There is more to say about the trend of these events, but this is a good start:
These "Occupy Wall St" things are dragging out and starting to propagate, but it eludes me, and any thoughtful commentators I've seen, what precisely these people want.
Some visitors here get the superficial impression that I'm a big booster of capitalism, corporations etc. This is superficially true, as I am a fan of progress, and innovation is best fostered in a competitive environment. Profits are a good and necessary part of doing business, and making money makes your life better, or at least you have less pressing things to worry about than if you'll eat this week or how to replace your or your children's worn out clothes.
Greed however is still greed, and I must concur that it should be classed as a sin, or in a secular world, a character flaw. I have a serious problem with companies which are "Too Big to Fail", and avoiding that sort of thing is why monopoly and anti-trust laws were created and enforced.
So, if this was some sort of grassroots campaign to restore some balance in banking and corporate law I could get behind that. However, it seems to be an incoherent hodge-podge of disaffected "progressives" and anarchists out to disrupt and occupy other peoples' property. This sort of disregard for private property I have a serious problem with, especially when it seems to be for no useful reason.

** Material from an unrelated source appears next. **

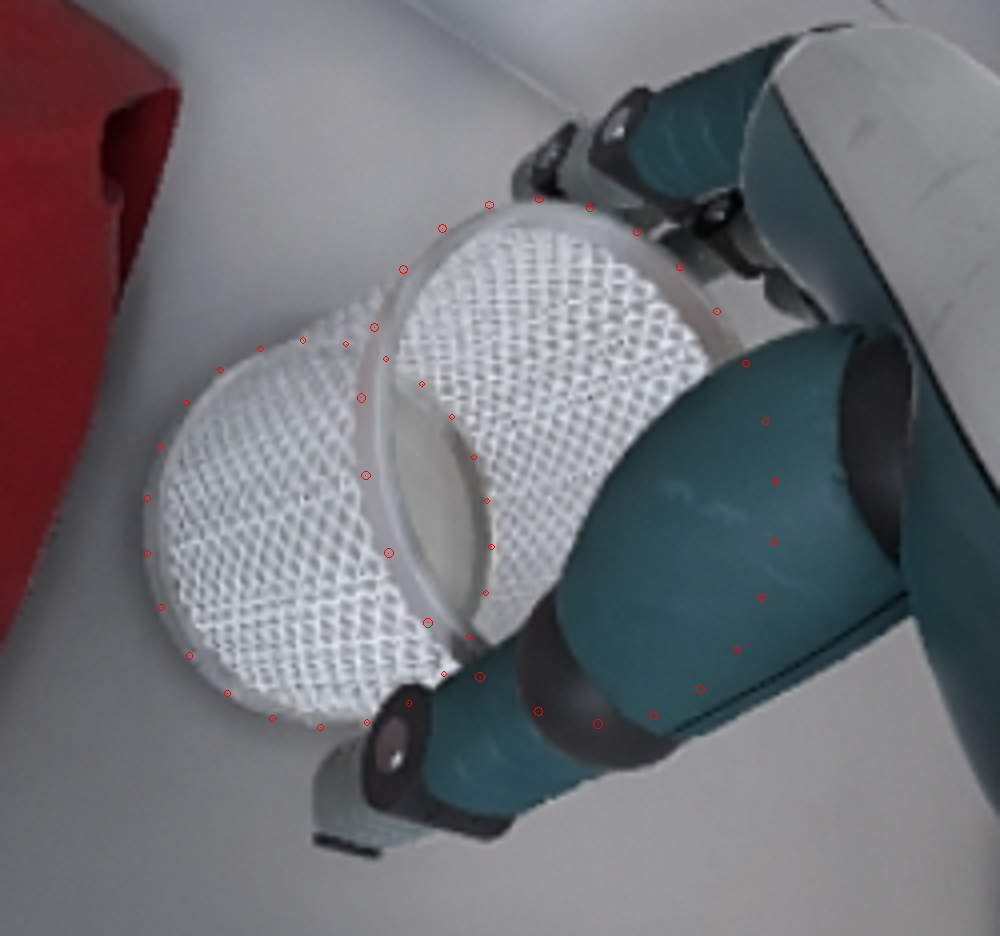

Action without purpose is chaos, and there is enough of that in the universe with out us adding to it. Civilization, especially technological civilization, is about resisting entropy, not encouraging it. The TEA Party had an agenda: too much government means too many taxes, therefore they want less bureaucracy and smaller government. This is coherent, and despite the obsession of lefty media and individuals of accentuating the kooks at the margins of this inherently conservative movement it has had political success.
The same lefties are falling over themselves to praise the "Occupation" (at least when Israel's not doing it) but I can't see this going anywhere, except geographically. The Democrats in the US are now looking to see if they can do some sort of TEA Party thing with these rallies, but they already got their dream candidate in office for four disappointing years. I don't know what they could mould out of this to replace that bid for Hope and Change, but if it's even possible it would be a political Frankenstein.